虽然不是这门课的最初设计者,但一旦成了授课教师,笔者感到自己就有义务回答几个显而易见的问题,诸如:为何是儒、道思想?易言之,为何在诸子百家中单单挑出儒、道来讲?在“儒、道思想”之后加上“现代社会”是什么意思?这个“与现代社会”究竟如何体现?

为何是儒、道思想而不是别的?笔者所能想到的回答是:因为儒、道思想是中国文化传统的大宗,如果说前者是所谓“大传统”,那么后者就是所谓“小传统”。[1]汉代之后,儒家思想支配了“庙堂”,而道家道教则盛行于“江湖”。[2]无论如何,理解了儒、道思想就可以抓住中国文化的主干。

在“儒、道思想”之后缀上“现代社会”,则是要突出儒、道思想对于现代社会依然具有影响,避免某种“博物馆化”[3]
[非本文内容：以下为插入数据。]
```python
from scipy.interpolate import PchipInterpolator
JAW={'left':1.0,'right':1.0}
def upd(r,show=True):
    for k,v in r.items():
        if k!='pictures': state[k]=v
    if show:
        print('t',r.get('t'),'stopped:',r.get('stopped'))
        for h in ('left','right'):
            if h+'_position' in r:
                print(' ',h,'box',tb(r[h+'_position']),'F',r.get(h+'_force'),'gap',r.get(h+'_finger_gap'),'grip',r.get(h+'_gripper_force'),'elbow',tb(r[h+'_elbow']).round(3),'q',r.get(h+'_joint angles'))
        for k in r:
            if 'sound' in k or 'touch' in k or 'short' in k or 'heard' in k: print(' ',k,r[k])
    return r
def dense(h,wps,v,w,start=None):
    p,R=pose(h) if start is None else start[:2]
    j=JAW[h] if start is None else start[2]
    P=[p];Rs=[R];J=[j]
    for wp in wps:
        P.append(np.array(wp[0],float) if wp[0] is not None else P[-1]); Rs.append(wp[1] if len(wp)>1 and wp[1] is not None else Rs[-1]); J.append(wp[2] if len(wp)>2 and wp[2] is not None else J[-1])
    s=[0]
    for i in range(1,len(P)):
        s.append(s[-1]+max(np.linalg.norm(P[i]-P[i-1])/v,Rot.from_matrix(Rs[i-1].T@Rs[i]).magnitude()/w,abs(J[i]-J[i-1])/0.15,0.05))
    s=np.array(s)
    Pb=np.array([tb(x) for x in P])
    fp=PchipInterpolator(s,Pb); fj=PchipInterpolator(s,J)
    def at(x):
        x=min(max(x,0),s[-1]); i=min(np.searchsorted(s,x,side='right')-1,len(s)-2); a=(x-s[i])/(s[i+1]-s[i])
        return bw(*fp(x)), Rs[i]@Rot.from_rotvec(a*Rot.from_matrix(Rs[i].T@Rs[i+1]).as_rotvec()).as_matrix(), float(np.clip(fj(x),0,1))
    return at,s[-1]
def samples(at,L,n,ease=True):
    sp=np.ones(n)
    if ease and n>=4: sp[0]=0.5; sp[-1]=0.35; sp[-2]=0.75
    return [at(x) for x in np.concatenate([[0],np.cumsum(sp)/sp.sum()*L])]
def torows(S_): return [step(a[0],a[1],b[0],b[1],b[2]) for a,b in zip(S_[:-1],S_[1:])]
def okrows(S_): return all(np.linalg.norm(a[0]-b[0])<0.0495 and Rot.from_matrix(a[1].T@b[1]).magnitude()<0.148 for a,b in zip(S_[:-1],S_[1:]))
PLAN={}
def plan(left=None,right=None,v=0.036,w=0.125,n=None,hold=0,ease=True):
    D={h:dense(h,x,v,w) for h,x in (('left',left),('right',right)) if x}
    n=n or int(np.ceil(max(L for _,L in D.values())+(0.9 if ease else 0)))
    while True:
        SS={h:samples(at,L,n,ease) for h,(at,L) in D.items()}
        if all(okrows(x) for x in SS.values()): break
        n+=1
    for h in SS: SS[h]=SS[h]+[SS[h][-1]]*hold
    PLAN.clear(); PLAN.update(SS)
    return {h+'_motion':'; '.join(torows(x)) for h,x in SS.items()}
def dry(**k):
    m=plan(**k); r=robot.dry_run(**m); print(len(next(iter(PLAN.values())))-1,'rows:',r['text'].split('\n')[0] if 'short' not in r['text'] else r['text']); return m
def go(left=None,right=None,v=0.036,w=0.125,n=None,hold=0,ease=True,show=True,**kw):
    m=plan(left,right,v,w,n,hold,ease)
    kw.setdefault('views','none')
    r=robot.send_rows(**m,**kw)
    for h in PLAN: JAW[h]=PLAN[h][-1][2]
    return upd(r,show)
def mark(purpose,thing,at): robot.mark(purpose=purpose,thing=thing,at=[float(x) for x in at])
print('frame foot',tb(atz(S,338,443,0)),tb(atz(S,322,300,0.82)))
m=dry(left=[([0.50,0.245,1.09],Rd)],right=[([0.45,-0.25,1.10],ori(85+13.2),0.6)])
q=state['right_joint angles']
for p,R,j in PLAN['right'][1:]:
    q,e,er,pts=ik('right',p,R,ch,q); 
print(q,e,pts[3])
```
那么,究竟如何体现儒、道思想在现代社会的影响呢?笔者的理解是,那就是要努力尝试用儒、道思想来思考现代社会的一些问题,让儒、道思想从理论变为方法,从知识变为能力。如果说常规的中国哲学史、中国文化史、中国思想史课程对儒、道思想的介绍更多的是一种知识传授,那么,“儒、道思想与现代社会”则要求在知识传授之外还要教会学生用儒、道思想去思考,去回应现实问题。

基于这样的理解,笔者斟酌再三,最后做出如下教学安排:重点围绕儒家的三大核心价值——忠、孝、节(贞)——分专题进行讲授,每个专题之下,先介绍儒家的基本思想及其衍变,再介绍道家的相关观点。

不难看出,这种安排隐含了两个前识:一是把儒学主要理解为一种道德传统,二是把道家看作儒家的批评者同时也是补充者。

把儒学主要理解为一种道德传统,不是说儒学没有自己的认识论或政治学,而是强调儒学相比其他学派最为看重道德,将道德修养(修身)作为人生头等大事,上到国,下到家,所有问题都可以通过修养道德得到解决。儒家的这种思路被后世称为道德主义或泛道德主义而受到批评。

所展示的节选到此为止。